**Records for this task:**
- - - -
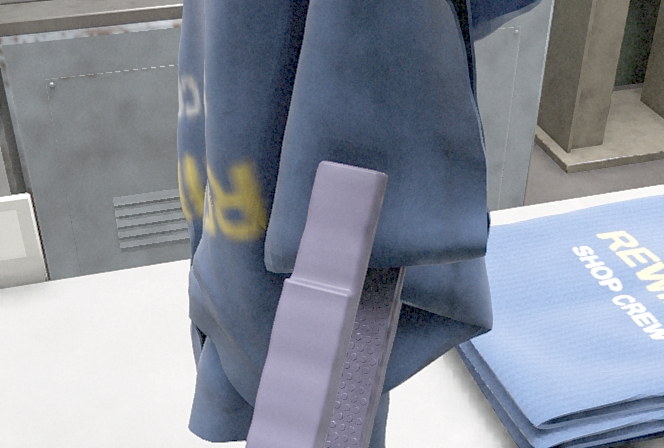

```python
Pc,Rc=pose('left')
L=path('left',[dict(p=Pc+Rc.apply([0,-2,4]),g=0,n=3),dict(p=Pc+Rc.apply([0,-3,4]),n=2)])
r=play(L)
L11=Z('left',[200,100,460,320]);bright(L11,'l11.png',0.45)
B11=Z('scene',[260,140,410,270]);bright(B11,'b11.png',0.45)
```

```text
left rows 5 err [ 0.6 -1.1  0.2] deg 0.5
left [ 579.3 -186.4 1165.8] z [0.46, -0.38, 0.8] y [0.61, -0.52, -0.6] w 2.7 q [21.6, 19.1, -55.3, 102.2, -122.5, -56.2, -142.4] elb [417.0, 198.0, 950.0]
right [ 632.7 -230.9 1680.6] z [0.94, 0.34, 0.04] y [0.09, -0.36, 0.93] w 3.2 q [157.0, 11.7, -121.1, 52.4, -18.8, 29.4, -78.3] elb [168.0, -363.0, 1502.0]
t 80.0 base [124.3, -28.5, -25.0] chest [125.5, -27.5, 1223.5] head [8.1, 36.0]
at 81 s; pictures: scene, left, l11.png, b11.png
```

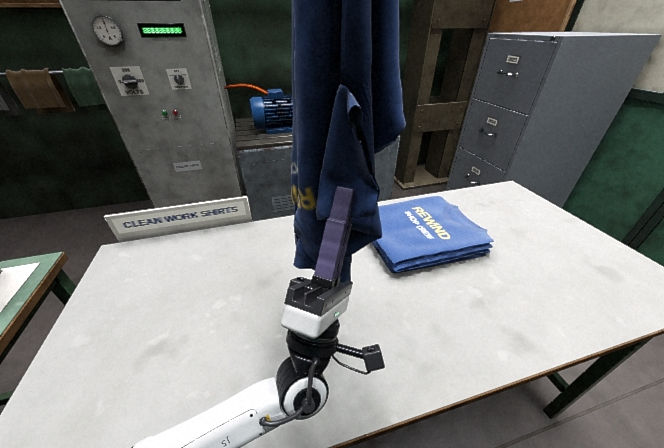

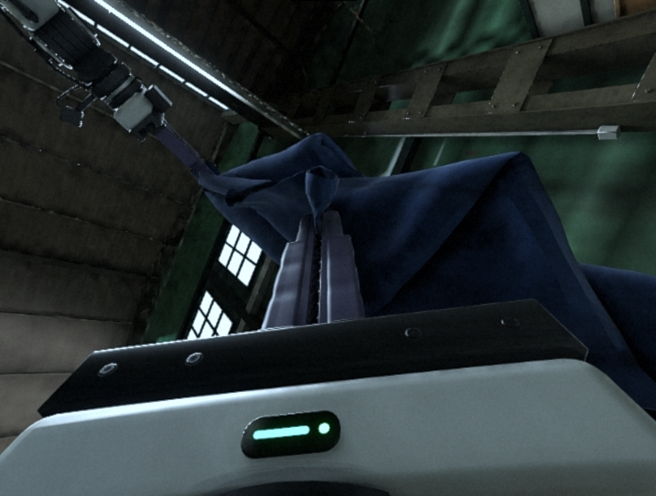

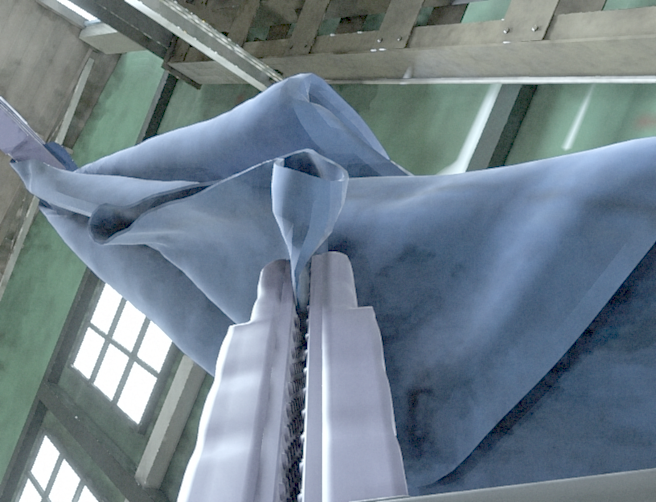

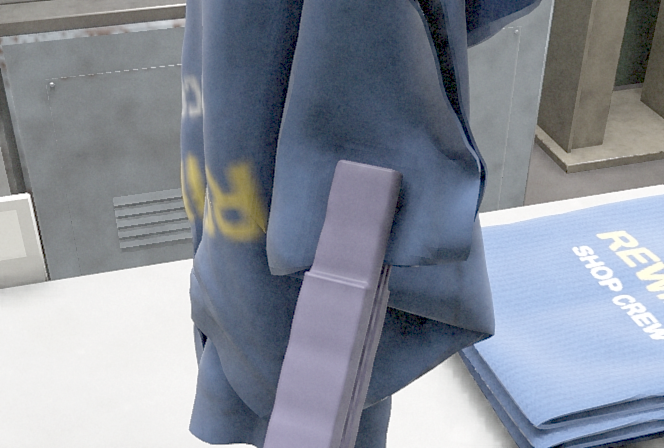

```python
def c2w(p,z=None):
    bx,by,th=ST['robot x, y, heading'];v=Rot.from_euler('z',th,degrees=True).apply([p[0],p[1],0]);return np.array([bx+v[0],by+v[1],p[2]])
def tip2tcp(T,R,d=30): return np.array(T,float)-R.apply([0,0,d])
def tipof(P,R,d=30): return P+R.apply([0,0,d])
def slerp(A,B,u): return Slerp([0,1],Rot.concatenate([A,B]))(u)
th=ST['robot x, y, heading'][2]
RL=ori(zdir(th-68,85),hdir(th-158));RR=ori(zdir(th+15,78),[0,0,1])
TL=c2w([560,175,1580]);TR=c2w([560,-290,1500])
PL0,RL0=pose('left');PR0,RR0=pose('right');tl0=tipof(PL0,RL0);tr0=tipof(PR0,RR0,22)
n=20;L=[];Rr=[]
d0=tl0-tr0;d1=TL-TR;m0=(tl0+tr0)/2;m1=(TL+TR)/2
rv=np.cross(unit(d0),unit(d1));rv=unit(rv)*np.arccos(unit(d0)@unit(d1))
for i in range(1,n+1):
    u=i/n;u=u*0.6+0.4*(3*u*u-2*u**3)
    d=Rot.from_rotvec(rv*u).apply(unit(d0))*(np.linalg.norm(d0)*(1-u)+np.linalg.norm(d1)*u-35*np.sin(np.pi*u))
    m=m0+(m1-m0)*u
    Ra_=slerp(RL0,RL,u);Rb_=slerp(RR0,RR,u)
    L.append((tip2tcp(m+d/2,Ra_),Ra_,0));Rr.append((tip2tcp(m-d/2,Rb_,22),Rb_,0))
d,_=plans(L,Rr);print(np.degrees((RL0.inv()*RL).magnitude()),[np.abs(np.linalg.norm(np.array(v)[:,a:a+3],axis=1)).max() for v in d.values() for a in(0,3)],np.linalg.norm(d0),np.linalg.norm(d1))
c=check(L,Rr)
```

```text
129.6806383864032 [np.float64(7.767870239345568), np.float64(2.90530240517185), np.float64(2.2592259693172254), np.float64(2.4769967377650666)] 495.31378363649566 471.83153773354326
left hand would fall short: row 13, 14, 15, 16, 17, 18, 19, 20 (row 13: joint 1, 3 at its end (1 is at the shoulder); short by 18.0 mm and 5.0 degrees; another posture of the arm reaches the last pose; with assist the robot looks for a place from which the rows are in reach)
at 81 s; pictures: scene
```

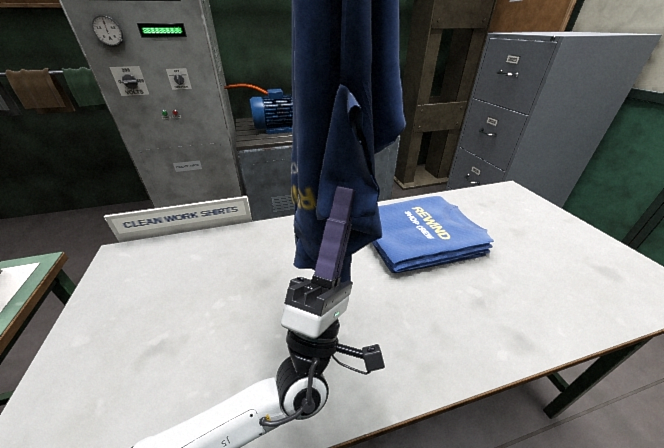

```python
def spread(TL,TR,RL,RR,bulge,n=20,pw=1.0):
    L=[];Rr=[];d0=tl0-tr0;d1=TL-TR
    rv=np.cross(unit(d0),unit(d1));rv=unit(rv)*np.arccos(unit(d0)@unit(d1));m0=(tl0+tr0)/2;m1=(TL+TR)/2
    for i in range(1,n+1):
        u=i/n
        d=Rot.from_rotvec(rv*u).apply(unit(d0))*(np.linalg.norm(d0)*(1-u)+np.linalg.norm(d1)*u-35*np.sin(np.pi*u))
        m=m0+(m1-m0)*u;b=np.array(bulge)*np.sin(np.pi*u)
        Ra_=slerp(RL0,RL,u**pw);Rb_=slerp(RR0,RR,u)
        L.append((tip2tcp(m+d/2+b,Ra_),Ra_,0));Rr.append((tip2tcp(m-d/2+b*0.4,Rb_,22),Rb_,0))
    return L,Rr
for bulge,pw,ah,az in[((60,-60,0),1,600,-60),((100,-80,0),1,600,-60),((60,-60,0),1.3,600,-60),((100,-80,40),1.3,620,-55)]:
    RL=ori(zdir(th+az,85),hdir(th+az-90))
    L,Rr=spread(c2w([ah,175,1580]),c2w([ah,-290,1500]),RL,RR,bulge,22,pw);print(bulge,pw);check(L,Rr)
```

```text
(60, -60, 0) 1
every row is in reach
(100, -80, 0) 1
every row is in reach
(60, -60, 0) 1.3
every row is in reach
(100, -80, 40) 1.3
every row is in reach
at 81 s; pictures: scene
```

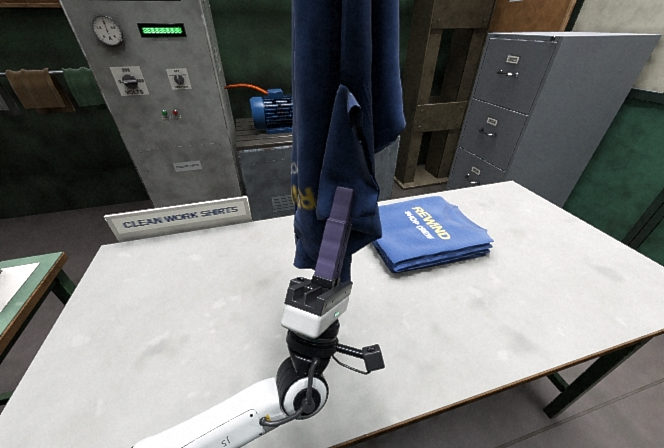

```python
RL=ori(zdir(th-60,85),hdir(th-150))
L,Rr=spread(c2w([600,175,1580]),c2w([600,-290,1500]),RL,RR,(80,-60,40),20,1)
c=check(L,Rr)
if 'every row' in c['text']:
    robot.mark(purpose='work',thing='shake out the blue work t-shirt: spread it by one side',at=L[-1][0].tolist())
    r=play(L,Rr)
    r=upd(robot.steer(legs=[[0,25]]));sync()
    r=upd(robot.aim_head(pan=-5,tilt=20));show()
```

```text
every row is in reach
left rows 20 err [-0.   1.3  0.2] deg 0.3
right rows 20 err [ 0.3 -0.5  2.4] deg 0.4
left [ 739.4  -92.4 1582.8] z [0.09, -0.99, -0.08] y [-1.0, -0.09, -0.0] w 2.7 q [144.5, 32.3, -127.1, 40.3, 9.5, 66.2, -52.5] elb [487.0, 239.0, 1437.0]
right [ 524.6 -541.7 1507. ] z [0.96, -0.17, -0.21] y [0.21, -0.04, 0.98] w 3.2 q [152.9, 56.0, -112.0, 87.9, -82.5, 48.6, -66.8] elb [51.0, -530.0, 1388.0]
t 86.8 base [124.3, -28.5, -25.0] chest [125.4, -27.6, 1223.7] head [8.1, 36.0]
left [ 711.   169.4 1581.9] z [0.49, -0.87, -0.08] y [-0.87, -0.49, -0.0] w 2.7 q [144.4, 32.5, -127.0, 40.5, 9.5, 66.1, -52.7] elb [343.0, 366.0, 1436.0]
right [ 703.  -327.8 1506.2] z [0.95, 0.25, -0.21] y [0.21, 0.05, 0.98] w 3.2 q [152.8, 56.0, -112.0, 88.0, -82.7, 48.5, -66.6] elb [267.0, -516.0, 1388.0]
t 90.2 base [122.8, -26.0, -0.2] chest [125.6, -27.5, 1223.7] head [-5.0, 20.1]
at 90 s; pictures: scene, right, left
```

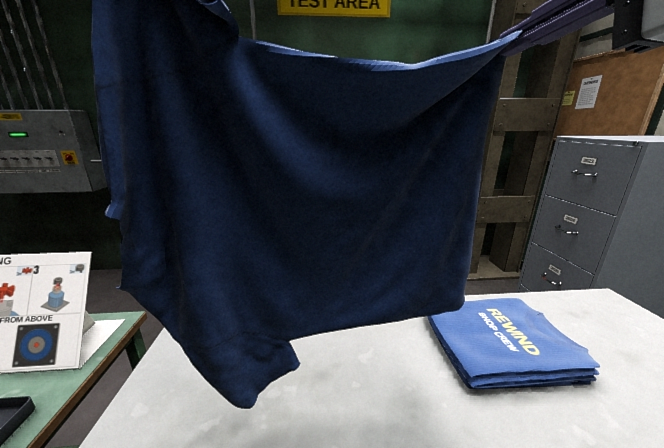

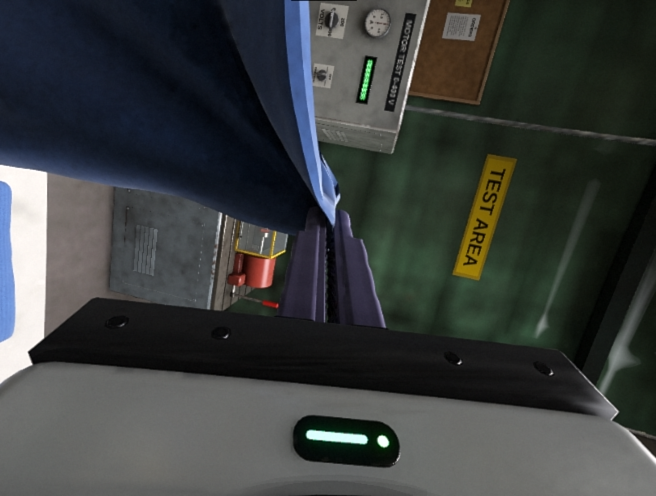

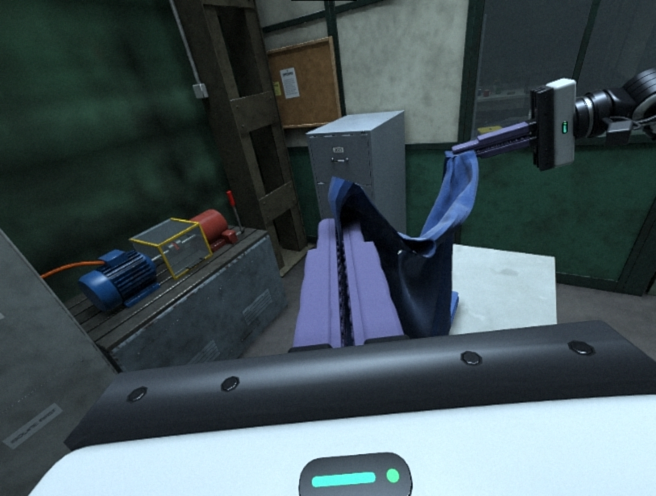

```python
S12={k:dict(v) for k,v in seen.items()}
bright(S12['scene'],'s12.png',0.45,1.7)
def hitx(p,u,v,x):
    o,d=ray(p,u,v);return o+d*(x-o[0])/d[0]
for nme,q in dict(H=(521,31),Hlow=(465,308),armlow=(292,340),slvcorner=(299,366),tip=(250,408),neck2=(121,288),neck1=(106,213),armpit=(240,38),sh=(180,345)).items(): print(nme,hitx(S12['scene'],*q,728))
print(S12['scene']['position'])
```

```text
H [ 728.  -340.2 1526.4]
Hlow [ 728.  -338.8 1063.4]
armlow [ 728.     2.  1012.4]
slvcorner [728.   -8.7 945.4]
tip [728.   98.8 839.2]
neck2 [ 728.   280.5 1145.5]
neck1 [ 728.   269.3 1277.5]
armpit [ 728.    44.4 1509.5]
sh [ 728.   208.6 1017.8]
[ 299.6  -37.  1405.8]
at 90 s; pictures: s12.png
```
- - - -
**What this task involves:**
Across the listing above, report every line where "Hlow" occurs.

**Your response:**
for nme,q in dict(H=(521,31),Hlow=(465,308),armlow=(292,340),slvcorner=(299,366),tip=(250,408),neck2=(121,288),neck1=(106,213),armpit=(240,38),sh=(180,345)).items(): print(nme,hitx(S12['scene'],*q,728))
Hlow [ 728.  -338.8 1063.4]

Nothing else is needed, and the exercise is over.